Es war kurz nach Silvester 2024. Johannes hatte eben schmerzhaft erfahren, dass die Hoffnung tatsächlich ganz am Schluss stirbt. Sein Ehemann Sascha war im Krankenhaus an einer Tumorerkrankung gestorben. Festgestellt worden war die Erkrankung im Laufe ihrer Hochzeitsvorbereitungen im Sommer 2022.

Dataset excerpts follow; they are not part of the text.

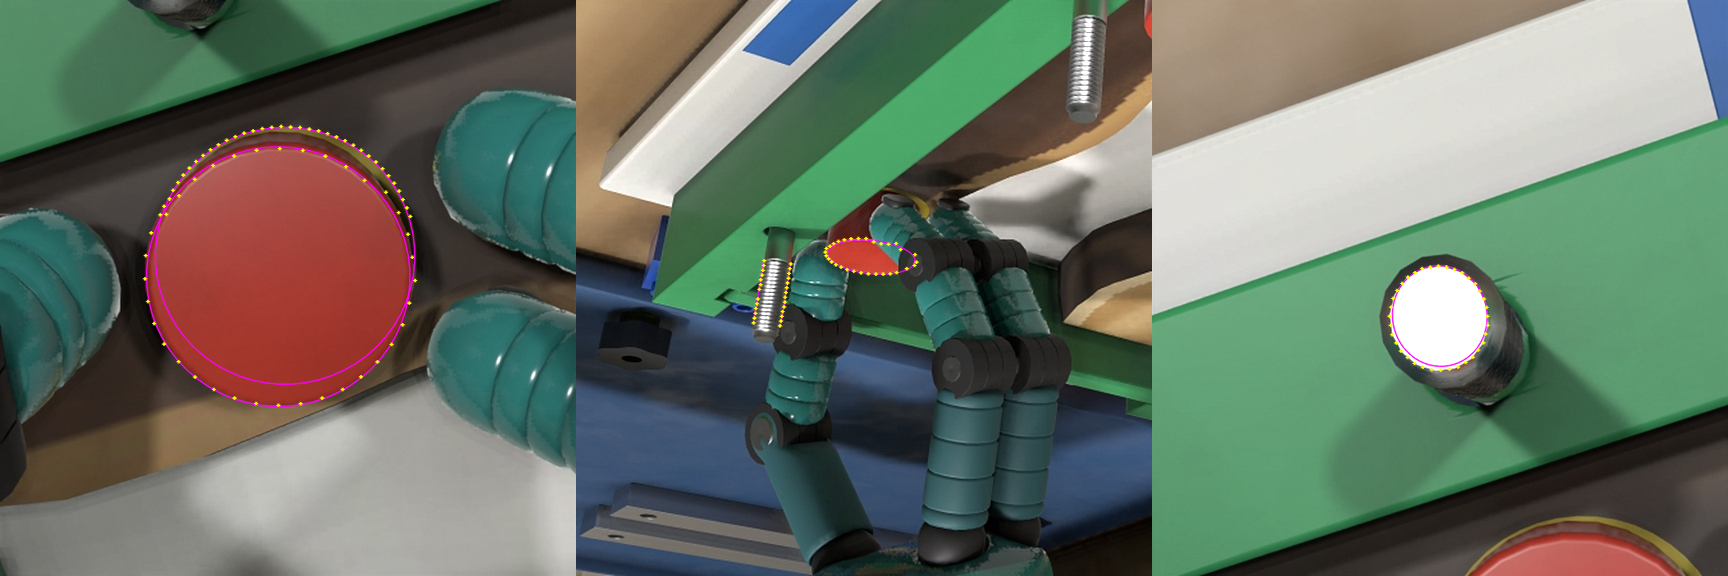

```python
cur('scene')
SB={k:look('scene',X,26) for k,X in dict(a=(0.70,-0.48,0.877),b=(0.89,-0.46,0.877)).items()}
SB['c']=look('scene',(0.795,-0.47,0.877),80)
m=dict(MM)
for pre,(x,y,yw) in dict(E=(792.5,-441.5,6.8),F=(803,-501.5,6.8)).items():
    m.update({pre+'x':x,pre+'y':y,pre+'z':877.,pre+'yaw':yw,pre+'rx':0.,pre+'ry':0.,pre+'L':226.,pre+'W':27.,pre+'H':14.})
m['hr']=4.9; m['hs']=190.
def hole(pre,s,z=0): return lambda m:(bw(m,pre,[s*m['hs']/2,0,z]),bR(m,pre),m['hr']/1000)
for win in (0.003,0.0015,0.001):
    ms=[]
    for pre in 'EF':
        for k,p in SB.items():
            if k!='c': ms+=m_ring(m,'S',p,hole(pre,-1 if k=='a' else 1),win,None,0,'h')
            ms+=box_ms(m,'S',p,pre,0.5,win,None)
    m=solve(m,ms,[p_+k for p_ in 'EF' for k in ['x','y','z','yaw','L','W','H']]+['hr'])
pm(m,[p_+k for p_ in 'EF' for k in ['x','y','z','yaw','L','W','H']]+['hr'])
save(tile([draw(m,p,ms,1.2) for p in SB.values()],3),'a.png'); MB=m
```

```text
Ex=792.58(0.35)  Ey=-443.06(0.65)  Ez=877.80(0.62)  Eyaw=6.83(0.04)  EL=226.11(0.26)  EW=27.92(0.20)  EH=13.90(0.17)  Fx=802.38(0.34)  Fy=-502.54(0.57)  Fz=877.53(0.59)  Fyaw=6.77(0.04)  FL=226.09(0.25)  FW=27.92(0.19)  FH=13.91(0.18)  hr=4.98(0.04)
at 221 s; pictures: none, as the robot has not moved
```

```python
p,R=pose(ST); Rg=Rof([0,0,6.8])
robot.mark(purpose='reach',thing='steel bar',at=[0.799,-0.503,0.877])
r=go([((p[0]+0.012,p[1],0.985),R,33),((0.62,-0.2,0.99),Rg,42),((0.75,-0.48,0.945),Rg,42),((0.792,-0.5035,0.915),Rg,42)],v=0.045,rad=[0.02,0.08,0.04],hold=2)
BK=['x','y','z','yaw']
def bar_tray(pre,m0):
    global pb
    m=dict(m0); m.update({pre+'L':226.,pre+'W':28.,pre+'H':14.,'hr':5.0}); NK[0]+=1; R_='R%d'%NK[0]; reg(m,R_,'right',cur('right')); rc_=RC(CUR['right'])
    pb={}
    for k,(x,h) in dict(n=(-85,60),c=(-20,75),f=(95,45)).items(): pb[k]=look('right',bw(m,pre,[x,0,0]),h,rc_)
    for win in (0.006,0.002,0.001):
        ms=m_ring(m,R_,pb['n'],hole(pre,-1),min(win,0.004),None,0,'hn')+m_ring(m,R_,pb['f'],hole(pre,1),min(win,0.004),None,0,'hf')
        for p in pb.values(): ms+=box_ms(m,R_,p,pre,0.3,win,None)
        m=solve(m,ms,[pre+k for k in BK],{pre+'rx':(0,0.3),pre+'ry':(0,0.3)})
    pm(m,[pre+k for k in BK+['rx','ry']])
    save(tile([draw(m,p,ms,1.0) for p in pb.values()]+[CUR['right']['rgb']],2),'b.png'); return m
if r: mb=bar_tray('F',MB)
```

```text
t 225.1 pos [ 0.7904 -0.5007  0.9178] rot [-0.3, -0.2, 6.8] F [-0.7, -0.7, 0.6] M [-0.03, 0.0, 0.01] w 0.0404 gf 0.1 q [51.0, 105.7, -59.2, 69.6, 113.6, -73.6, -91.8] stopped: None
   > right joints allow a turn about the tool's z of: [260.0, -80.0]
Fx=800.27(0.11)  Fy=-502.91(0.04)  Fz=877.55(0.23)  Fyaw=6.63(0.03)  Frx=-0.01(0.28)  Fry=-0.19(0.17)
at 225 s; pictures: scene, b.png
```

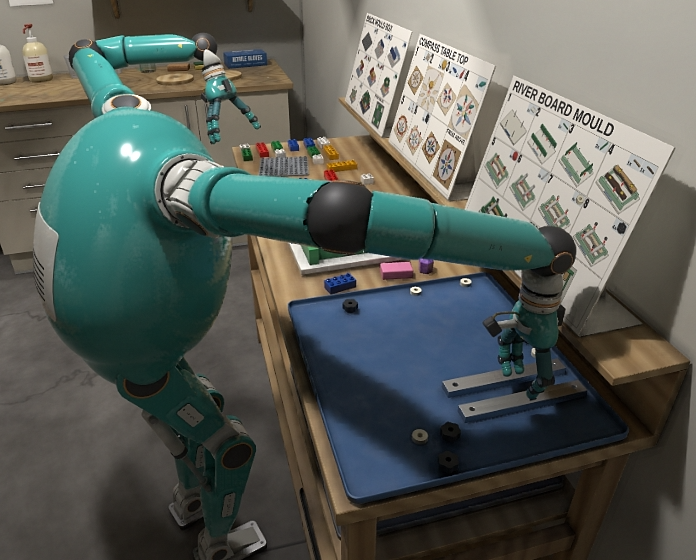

Als ich Johannes treffe, ist einer der ersten Sätze, die er zu mir sagt: „Ich dachte nie, dass ich mit 33 Jahren Witwer sein werde.“ und rasch bin ich sehr berührt von dieser unglaublich spürbaren Liebesgeschichte. Die existenziellen Erfahrungen bis zu Saschas Tod, die geprägt waren von der Gleichzeitigkeit von Hoffnung und Leben wollen und dem Vorbereiten auf das, was sie vermeiden wollten, sprudeln nur so aus ihm heraus.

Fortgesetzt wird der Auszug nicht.